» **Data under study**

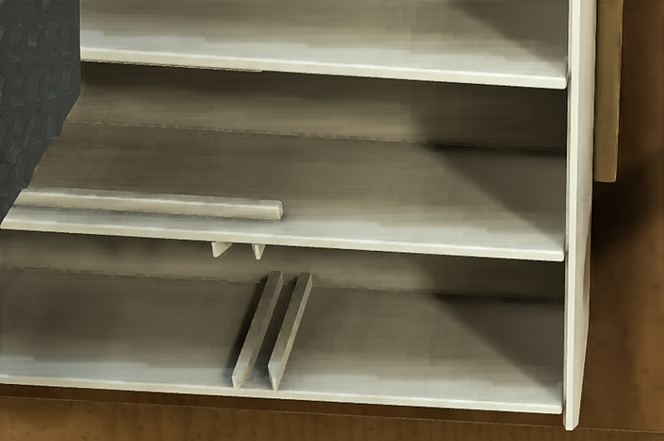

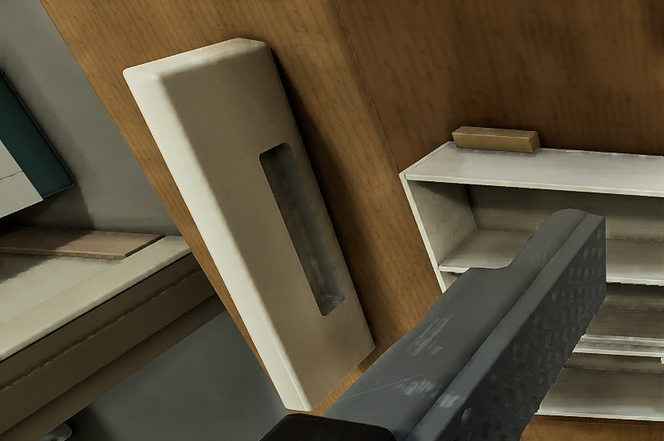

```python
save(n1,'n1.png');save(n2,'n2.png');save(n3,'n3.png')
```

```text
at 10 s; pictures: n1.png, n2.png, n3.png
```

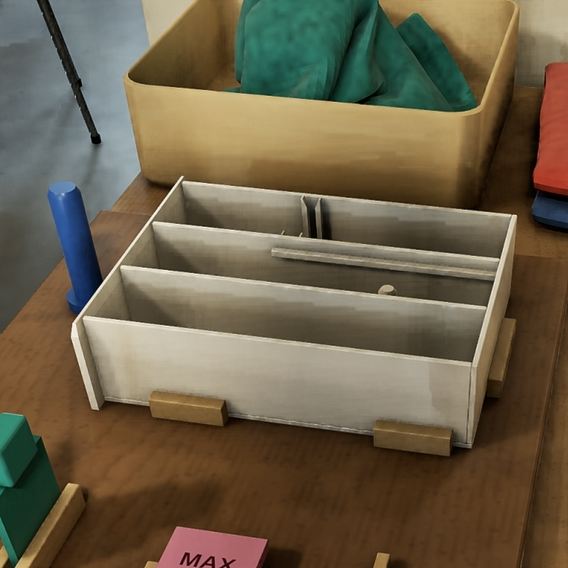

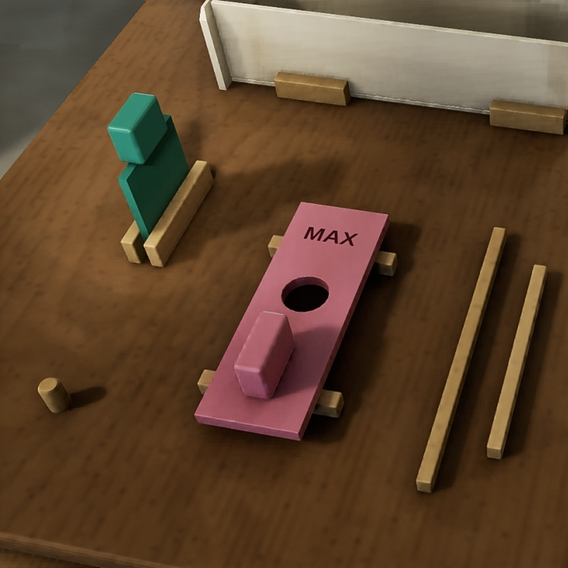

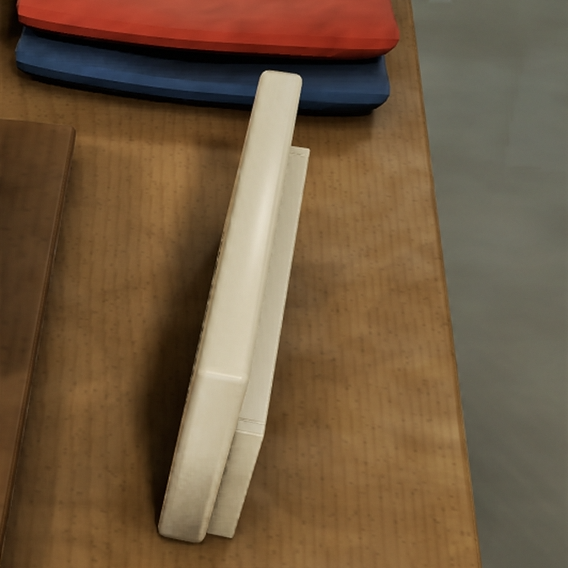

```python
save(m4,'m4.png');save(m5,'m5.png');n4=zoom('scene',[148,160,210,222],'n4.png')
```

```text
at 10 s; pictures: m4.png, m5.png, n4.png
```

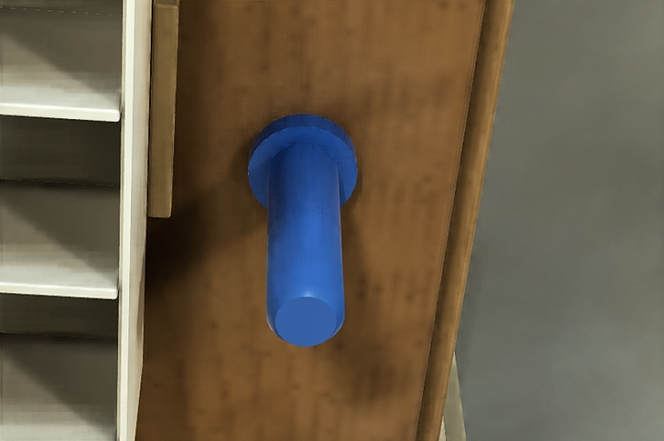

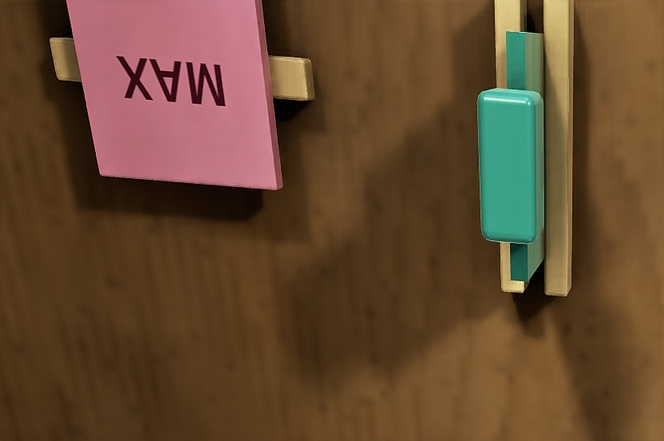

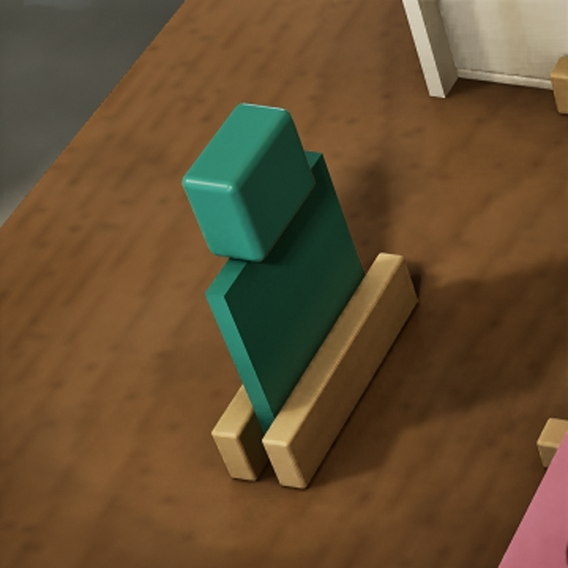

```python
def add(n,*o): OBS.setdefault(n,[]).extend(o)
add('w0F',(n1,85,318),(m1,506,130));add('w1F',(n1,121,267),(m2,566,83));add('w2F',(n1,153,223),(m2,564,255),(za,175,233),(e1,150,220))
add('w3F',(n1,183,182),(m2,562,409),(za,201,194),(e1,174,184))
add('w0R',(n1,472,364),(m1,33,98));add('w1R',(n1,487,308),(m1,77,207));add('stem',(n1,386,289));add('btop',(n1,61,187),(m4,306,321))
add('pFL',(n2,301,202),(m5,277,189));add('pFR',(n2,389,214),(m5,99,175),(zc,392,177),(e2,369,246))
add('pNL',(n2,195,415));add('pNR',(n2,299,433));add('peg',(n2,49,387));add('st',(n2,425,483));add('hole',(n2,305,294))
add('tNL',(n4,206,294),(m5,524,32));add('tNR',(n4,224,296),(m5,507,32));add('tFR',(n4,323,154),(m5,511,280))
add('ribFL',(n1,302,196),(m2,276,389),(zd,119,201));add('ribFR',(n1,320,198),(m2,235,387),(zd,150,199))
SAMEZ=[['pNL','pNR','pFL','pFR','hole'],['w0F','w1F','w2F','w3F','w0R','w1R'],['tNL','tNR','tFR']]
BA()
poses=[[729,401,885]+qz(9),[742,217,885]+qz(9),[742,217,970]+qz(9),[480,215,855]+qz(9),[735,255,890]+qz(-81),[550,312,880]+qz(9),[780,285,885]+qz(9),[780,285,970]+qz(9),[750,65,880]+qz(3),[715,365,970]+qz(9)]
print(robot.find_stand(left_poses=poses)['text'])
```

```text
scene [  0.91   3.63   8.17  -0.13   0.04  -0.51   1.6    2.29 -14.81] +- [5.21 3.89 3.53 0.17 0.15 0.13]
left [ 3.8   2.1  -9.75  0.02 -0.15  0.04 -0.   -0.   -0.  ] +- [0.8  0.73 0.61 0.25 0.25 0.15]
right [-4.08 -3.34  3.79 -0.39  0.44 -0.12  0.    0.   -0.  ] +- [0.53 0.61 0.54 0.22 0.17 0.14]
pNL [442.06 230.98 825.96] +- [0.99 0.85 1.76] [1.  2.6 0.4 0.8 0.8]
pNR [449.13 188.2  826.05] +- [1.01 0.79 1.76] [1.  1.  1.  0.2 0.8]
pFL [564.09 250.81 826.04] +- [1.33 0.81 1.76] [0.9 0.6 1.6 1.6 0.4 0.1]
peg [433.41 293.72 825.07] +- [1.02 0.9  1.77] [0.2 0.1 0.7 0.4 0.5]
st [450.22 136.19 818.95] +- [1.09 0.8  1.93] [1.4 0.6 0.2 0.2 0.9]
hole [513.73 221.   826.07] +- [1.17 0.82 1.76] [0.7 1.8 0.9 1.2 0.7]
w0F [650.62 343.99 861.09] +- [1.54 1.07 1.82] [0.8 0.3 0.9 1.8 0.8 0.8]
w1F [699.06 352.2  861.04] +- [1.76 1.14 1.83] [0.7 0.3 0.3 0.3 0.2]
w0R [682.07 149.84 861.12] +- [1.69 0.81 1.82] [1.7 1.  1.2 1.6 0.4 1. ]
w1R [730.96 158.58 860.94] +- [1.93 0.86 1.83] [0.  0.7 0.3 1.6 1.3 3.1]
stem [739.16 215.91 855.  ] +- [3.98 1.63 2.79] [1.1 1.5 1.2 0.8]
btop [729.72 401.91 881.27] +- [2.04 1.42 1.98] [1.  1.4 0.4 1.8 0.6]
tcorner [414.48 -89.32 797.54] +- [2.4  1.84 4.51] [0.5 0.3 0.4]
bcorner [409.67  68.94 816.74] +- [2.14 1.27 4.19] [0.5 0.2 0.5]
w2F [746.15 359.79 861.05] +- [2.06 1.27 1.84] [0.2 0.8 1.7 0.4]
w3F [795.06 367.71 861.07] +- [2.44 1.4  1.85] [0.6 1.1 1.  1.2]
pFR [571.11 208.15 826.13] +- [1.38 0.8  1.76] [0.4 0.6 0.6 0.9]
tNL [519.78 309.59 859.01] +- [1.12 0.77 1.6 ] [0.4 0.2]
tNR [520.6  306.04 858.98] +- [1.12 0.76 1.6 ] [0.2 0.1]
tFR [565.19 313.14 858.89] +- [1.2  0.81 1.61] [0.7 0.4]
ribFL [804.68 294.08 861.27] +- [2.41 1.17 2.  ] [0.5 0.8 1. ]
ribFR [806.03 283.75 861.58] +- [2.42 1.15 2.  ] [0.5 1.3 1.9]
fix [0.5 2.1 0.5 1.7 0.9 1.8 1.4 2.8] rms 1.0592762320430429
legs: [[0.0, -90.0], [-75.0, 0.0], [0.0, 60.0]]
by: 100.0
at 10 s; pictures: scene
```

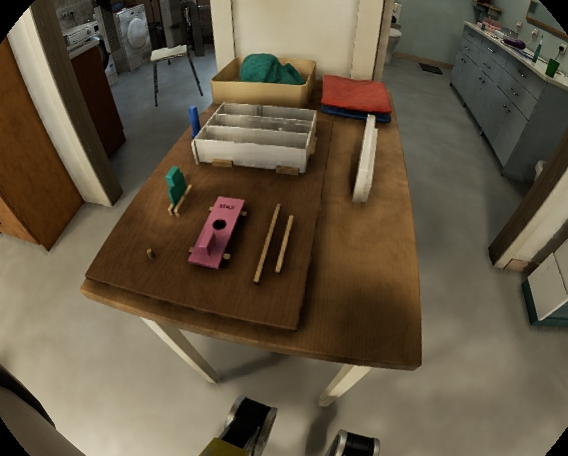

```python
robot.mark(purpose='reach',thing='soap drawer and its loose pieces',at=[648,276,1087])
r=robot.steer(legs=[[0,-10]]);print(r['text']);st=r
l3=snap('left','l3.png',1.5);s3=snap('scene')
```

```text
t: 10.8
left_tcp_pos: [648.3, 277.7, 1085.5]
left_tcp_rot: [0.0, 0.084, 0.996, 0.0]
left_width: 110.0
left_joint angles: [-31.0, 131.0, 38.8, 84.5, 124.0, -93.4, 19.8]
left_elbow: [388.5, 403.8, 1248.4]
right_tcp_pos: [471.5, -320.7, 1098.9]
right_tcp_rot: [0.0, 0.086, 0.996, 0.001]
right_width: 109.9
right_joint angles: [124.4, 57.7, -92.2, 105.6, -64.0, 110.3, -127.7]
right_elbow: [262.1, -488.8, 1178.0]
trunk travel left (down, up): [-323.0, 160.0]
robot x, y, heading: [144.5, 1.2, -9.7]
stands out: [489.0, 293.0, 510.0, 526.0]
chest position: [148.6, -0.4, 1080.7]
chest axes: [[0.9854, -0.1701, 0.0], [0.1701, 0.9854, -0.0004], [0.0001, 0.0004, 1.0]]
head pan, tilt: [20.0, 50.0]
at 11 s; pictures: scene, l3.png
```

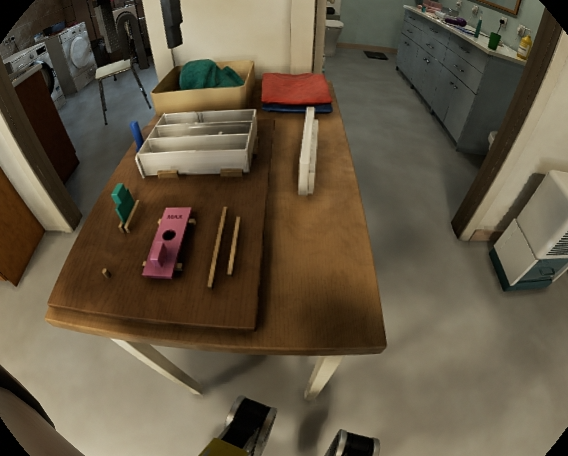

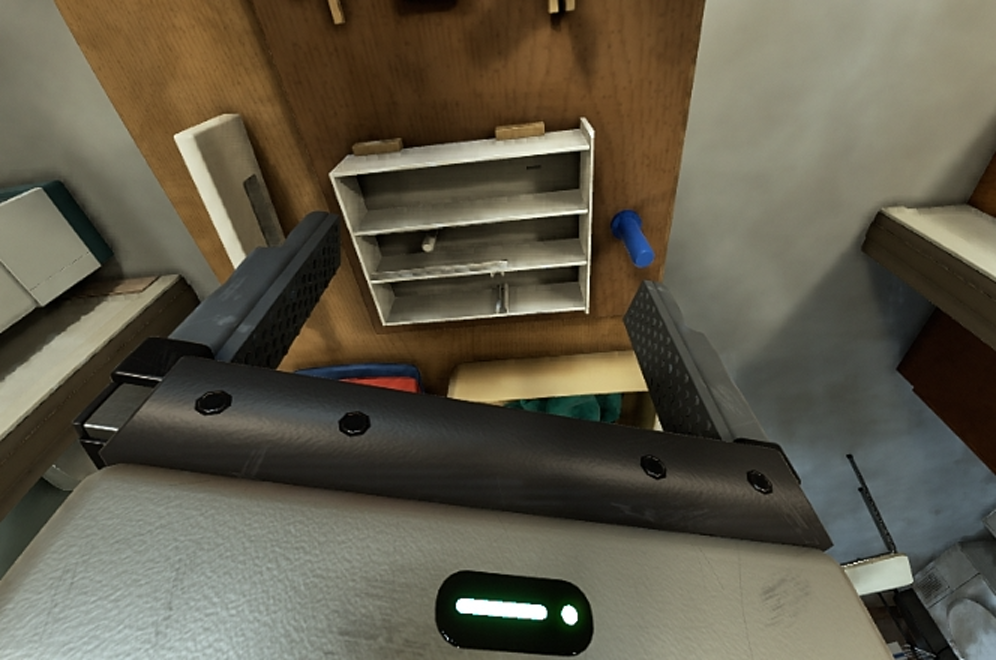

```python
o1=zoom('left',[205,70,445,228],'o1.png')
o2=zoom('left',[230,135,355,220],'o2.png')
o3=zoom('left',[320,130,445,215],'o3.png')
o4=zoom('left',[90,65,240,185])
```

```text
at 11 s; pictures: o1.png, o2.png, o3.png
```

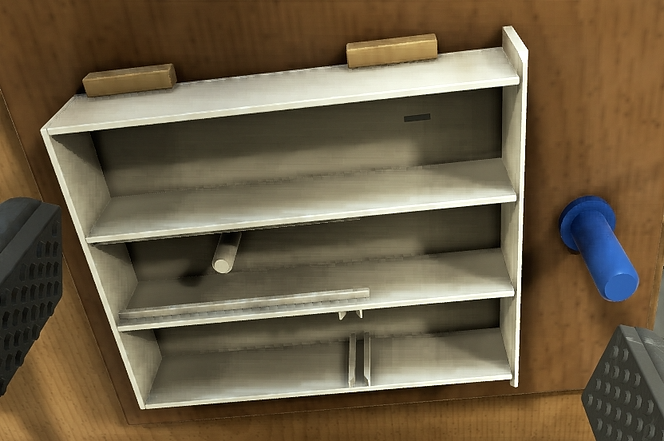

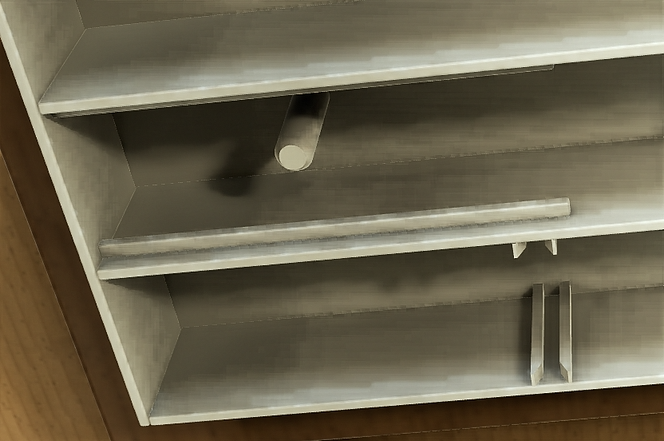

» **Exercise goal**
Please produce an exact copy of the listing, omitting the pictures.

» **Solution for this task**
```python
save(n1,'n1.png');save(n2,'n2.png');save(n3,'n3.png')
```

```text
at 10 s; pictures: n1.png, n2.png, n3.png
```




```python
save(m4,'m4.png');save(m5,'m5.png');n4=zoom('scene',[148,160,210,222],'n4.png')
```

```text
at 10 s; pictures: m4.png, m5.png, n4.png
```




```python
def add(n,*o): OBS.setdefault(n,[]).extend(o)
add('w0F',(n1,85,318),(m1,506,130));add('w1F',(n1,121,267),(m2,566,83));add('w2F',(n1,153,223),(m2,564,255),(za,175,233),(e1,150,220))
add('w3F',(n1,183,182),(m2,562,409),(za,201,194),(e1,174,184))
add('w0R',(n1,472,364),(m1,33,98));add('w1R',(n1,487,308),(m1,77,207));add('stem',(n1,386,289));add('btop',(n1,61,187),(m4,306,321))
add('pFL',(n2,301,202),(m5,277,189));add('pFR',(n2,389,214),(m5,99,175),(zc,392,177),(e2,369,246))
add('pNL',(n2,195,415));add('pNR',(n2,299,433));add('peg',(n2,49,387));add('st',(n2,425,483));add('hole',(n2,305,294))
add('tNL',(n4,206,294),(m5,524,32));add('tNR',(n4,224,296),(m5,507,32));add('tFR',(n4,323,154),(m5,511,280))
add('ribFL',(n1,302,196),(m2,276,389),(zd,119,201));add('ribFR',(n1,320,198),(m2,235,387),(zd,150,199))
SAMEZ=[['pNL','pNR','pFL','pFR','hole'],['w0F','w1F','w2F','w3F','w0R','w1R'],['tNL','tNR','tFR']]
BA()
poses=[[729,401,885]+qz(9),[742,217,885]+qz(9),[742,217,970]+qz(9),[480,215,855]+qz(9),[735,255,890]+qz(-81),[550,312,880]+qz(9),[780,285,885]+qz(9),[780,285,970]+qz(9),[750,65,880]+qz(3),[715,365,970]+qz(9)]
print(robot.find_stand(left_poses=poses)['text'])
```

```text
scene [  0.91   3.63   8.17  -0.13   0.04  -0.51   1.6    2.29 -14.81] +- [5.21 3.89 3.53 0.17 0.15 0.13]
left [ 3.8   2.1  -9.75  0.02 -0.15  0.04 -0.   -0.   -0.  ] +- [0.8  0.73 0.61 0.25 0.25 0.15]
right [-4.08 -3.34  3.79 -0.39  0.44 -0.12  0.    0.   -0.  ] +- [0.53 0.61 0.54 0.22 0.17 0.14]
pNL [442.06 230.98 825.96] +- [0.99 0.85 1.76] [1.  2.6 0.4 0.8 0.8]
pNR [449.13 188.2  826.05] +- [1.01 0.79 1.76] [1.  1.  1.  0.2 0.8]
pFL [564.09 250.81 826.04] +- [1.33 0.81 1.76] [0.9 0.6 1.6 1.6 0.4 0.1]
peg [433.41 293.72 825.07] +- [1.02 0.9  1.77] [0.2 0.1 0.7 0.4 0.5]
st [450.22 136.19 818.95] +- [1.09 0.8  1.93] [1.4 0.6 0.2 0.2 0.9]
hole [513.73 221.   826.07] +- [1.17 0.82 1.76] [0.7 1.8 0.9 1.2 0.7]
w0F [650.62 343.99 861.09] +- [1.54 1.07 1.82] [0.8 0.3 0.9 1.8 0.8 0.8]
w1F [699.06 352.2  861.04] +- [1.76 1.14 1.83] [0.7 0.3 0.3 0.3 0.2]
w0R [682.07 149.84 861.12] +- [1.69 0.81 1.82] [1.7 1.  1.2 1.6 0.4 1. ]
w1R [730.96 158.58 860.94] +- [1.93 0.86 1.83] [0.  0.7 0.3 1.6 1.3 3.1]
stem [739.16 215.91 855.  ] +- [3.98 1.63 2.79] [1.1 1.5 1.2 0.8]
btop [729.72 401.91 881.27] +- [2.04 1.42 1.98] [1.  1.4 0.4 1.8 0.6]
tcorner [414.48 -89.32 797.54] +- [2.4  1.84 4.51] [0.5 0.3 0.4]
bcorner [409.67  68.94 816.74] +- [2.14 1.27 4.19] [0.5 0.2 0.5]
w2F [746.15 359.79 861.05] +- [2.06 1.27 1.84] [0.2 0.8 1.7 0.4]
w3F [795.06 367.71 861.07] +- [2.44 1.4  1.85] [0.6 1.1 1.  1.2]
pFR [571.11 208.15 826.13] +- [1.38 0.8  1.76] [0.4 0.6 0.6 0.9]
tNL [519.78 309.59 859.01] +- [1.12 0.77 1.6 ] [0.4 0.2]
tNR [520.6  306.04 858.98] +- [1.12 0.76 1.6 ] [0.2 0.1]
tFR [565.19 313.14 858.89] +- [1.2  0.81 1.61] [0.7 0.4]
ribFL [804.68 294.08 861.27] +- [2.41 1.17 2.  ] [0.5 0.8 1. ]
ribFR [806.03 283.75 861.58] +- [2.42 1.15 2.  ] [0.5 1.3 1.9]
fix [0.5 2.1 0.5 1.7 0.9 1.8 1.4 2.8] rms 1.0592762320430429
legs: [[0.0, -90.0], [-75.0, 0.0], [0.0, 60.0]]
by: 100.0
at 10 s; pictures: scene
```


```python
robot.mark(purpose='reach',thing='soap drawer and its loose pieces',at=[648,276,1087])
r=robot.steer(legs=[[0,-10]]);print(r['text']);st=r
l3=snap('left','l3.png',1.5);s3=snap('scene')
```

```text
t: 10.8
left_tcp_pos: [648.3, 277.7, 1085.5]
left_tcp_rot: [0.0, 0.084, 0.996, 0.0]
left_width: 110.0
left_joint angles: [-31.0, 131.0, 38.8, 84.5, 124.0, -93.4, 19.8]
left_elbow: [388.5, 403.8, 1248.4]
right_tcp_pos: [471.5, -320.7, 1098.9]
right_tcp_rot: [0.0, 0.086, 0.996, 0.001]
right_width: 109.9
right_joint angles: [124.4, 57.7, -92.2, 105.6, -64.0, 110.3, -127.7]
right_elbow: [262.1, -488.8, 1178.0]
trunk travel left (down, up): [-323.0, 160.0]
robot x, y, heading: [144.5, 1.2, -9.7]
stands out: [489.0, 293.0, 510.0, 526.0]
chest position: [148.6, -0.4, 1080.7]
chest axes: [[0.9854, -0.1701, 0.0], [0.1701, 0.9854, -0.0004], [0.0001, 0.0004, 1.0]]
head pan, tilt: [20.0, 50.0]
at 11 s; pictures: scene, l3.png
```



```python
o1=zoom('left',[205,70,445,228],'o1.png')
o2=zoom('left',[230,135,355,220],'o2.png')
o3=zoom('left',[320,130,445,215],'o3.png')
o4=zoom('left',[90,65,240,185])
```

```text
at 11 s; pictures: o1.png, o2.png, o3.png
```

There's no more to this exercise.